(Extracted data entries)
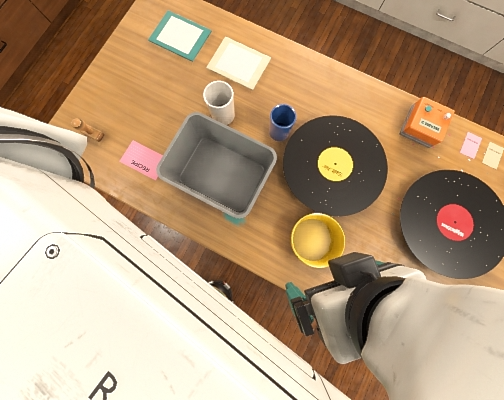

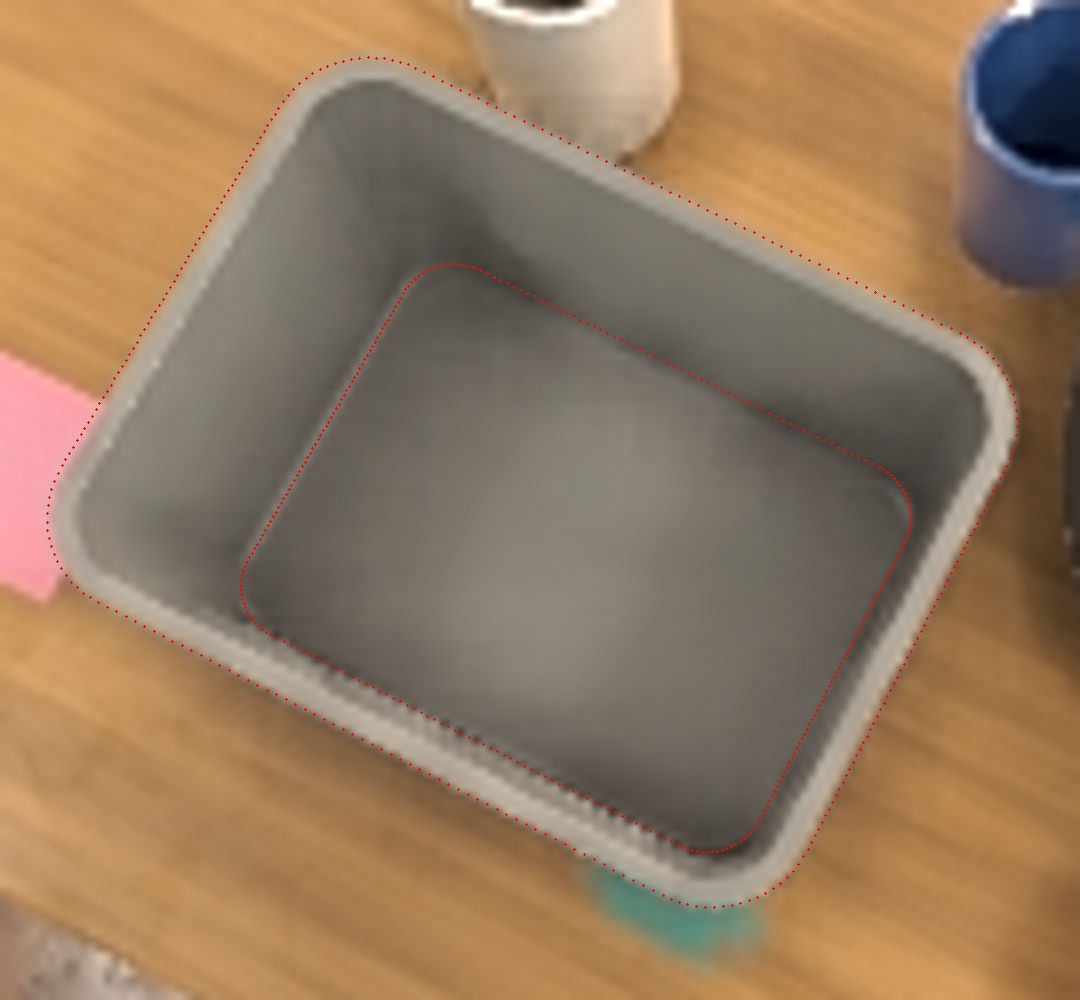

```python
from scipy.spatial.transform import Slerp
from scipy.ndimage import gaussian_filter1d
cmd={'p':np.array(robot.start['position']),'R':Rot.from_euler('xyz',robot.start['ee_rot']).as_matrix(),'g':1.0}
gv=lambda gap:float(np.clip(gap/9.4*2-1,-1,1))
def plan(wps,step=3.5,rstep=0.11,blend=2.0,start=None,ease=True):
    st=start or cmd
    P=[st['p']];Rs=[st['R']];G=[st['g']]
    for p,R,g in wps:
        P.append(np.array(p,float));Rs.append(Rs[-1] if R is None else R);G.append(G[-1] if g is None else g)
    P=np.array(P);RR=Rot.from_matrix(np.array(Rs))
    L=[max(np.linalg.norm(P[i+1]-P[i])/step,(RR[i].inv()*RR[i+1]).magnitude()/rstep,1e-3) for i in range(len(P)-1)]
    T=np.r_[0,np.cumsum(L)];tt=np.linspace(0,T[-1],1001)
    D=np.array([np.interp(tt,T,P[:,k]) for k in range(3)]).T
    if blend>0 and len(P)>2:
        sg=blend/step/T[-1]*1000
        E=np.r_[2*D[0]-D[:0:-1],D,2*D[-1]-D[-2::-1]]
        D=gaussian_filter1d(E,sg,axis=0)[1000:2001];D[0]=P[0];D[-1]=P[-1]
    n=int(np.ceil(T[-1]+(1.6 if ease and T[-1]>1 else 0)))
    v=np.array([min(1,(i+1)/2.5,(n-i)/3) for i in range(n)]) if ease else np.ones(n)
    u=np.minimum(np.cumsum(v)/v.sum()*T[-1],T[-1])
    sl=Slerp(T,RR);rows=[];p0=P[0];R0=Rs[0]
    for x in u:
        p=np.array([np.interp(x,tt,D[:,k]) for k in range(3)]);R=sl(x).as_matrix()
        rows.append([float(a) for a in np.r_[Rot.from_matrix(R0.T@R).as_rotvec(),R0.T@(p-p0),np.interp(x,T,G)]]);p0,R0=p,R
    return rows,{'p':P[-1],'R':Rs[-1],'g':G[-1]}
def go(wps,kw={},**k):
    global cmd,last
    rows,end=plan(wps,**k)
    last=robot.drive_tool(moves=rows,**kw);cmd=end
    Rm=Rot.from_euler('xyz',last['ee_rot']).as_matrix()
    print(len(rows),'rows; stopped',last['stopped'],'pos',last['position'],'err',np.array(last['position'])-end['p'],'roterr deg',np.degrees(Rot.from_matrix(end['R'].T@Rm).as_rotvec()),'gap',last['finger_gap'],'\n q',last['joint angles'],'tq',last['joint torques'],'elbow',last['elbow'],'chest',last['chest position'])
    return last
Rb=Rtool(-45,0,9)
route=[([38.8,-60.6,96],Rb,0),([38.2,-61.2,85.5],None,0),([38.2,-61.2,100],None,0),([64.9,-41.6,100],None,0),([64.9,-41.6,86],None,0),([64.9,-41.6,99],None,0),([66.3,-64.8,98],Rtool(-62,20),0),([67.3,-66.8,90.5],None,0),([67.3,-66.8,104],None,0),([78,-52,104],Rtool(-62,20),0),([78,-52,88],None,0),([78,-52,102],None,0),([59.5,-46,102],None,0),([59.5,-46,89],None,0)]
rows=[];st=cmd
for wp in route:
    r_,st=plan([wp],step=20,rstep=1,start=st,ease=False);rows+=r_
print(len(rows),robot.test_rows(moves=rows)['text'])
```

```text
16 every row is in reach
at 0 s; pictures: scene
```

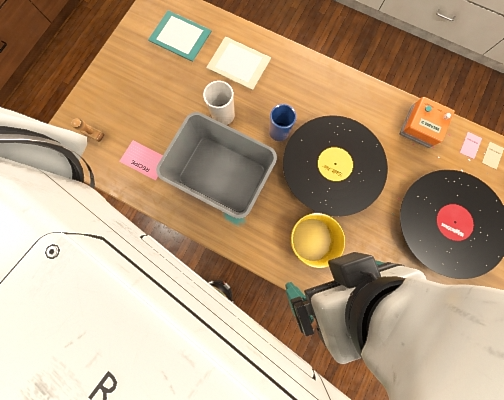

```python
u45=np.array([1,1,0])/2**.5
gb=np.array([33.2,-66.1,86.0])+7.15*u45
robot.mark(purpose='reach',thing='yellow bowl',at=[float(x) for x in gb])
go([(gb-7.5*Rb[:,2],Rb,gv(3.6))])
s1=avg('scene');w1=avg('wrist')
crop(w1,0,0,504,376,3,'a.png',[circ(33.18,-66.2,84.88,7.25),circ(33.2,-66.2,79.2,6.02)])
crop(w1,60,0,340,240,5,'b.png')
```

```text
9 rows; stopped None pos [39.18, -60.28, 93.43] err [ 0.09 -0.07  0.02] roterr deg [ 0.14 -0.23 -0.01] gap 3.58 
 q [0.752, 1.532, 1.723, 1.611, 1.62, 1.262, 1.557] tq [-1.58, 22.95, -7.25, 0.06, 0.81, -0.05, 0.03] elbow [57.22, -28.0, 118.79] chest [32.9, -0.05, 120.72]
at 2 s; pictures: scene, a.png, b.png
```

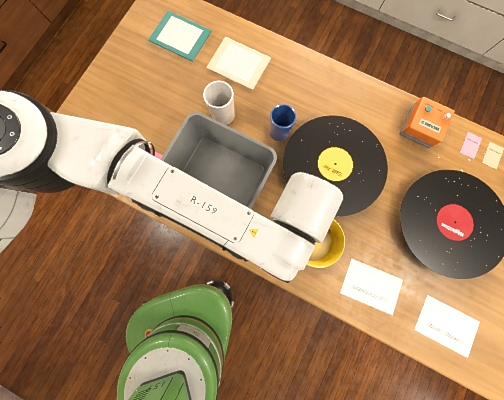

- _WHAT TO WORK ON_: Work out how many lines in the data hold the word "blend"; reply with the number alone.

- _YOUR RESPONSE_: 3